According to Britain's Car magazine, VW has approved a plan to build a limited number of One-Liters in 2010. They'll probably be built in the company's prototype shop, which has the capacity to build as many as 1,000 per year. That's not a lot, but it's enough to help VW get a lot of attention while showing how much light weight and an efficient engine can achieve.
VW unveiled the slick two-seater concept six years ago at a stockholder's meeting in Hamburg. To prove it was a real car, Chairman Ferdinand Piech personally drove it from Wolfsburg to Hamburg. At the time, he said the car could see production when the cost of its carbon monocoque dropped from 35,000 Euros (about $55,000) to 5,000 Euros (about $8,000) -- something he figured would happen in 2012. With carbon fiber being used in everything from airliners to laptops these days, VW's apparently decided the cost is competitive enough to build at least a few hundred One-Liters.
Laugh at High Gas Prices With a 235-MPG VW
This is probably only the tip of the iceberg of supressed technology. Since the beginning of the automotive revolution, the automakers have been gobbling up any technolgy that would offer a major improvement to the consumer. The general view is that radical change hurts the bottom line. They would argue that the cost of manufacturing retooling would cost too much or that the technology would raise the price of the car to the consumer. In reality, many of the innovations in increasing fuel milage were purchased and shelved to protect the industry and their closely related breatheren in the oil industry. That's right, the greedy bastards in the auto industry have been screwing us for years! What a shocker....
In the movie "Tucker- The Man and His Dream", Jeff Bridges plays real-life automobile inventor/entrepeneur Preston Tucker.

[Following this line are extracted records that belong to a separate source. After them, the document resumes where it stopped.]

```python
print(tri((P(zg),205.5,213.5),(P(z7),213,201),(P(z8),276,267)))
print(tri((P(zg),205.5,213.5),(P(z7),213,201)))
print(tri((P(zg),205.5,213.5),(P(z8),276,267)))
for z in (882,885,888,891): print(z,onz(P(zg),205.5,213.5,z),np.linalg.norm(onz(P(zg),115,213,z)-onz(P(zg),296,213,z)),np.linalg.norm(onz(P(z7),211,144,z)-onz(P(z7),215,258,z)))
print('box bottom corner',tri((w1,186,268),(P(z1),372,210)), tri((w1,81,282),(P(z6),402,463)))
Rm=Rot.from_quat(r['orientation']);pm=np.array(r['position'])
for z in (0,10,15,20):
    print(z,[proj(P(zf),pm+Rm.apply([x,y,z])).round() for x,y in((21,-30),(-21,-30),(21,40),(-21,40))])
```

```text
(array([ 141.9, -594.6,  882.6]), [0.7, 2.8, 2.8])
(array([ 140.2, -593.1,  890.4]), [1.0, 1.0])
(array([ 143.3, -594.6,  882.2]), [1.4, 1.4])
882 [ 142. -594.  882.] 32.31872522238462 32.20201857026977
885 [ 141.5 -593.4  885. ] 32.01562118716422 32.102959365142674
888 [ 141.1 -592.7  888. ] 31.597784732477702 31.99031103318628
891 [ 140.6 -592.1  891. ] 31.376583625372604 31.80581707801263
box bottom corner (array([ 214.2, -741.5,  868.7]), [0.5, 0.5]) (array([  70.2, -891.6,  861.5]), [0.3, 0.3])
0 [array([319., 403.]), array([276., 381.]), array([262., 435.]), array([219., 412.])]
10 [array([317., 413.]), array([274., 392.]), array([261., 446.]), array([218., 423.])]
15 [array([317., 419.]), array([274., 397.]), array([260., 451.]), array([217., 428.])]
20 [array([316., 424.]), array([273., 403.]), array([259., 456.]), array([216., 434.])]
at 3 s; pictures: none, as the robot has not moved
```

Tucker started his own auto company and in 1948, he built a car that made Detroit very nervous. Tucker had added things like seat belts and safety glass that the Big Three didn't offer. In fact they deemed them expensive and unnecessary items. In true DeLorean fashion (or perhaps vice-versa) the big three created a scandal and misinformation campaign that ended up bankrupting the man and his company.
There a million other stories like this out there, but we've just never heard about them. You can bet that critical technology that would help us end our oil dependance is sitting gathering dust on a shelf somewhere. I would be willing to bet that the technology exists today to bring an affordable vehicle to market that would run on no petroleum at all. They're just betting that they haven't milked every last penny out of oil yet.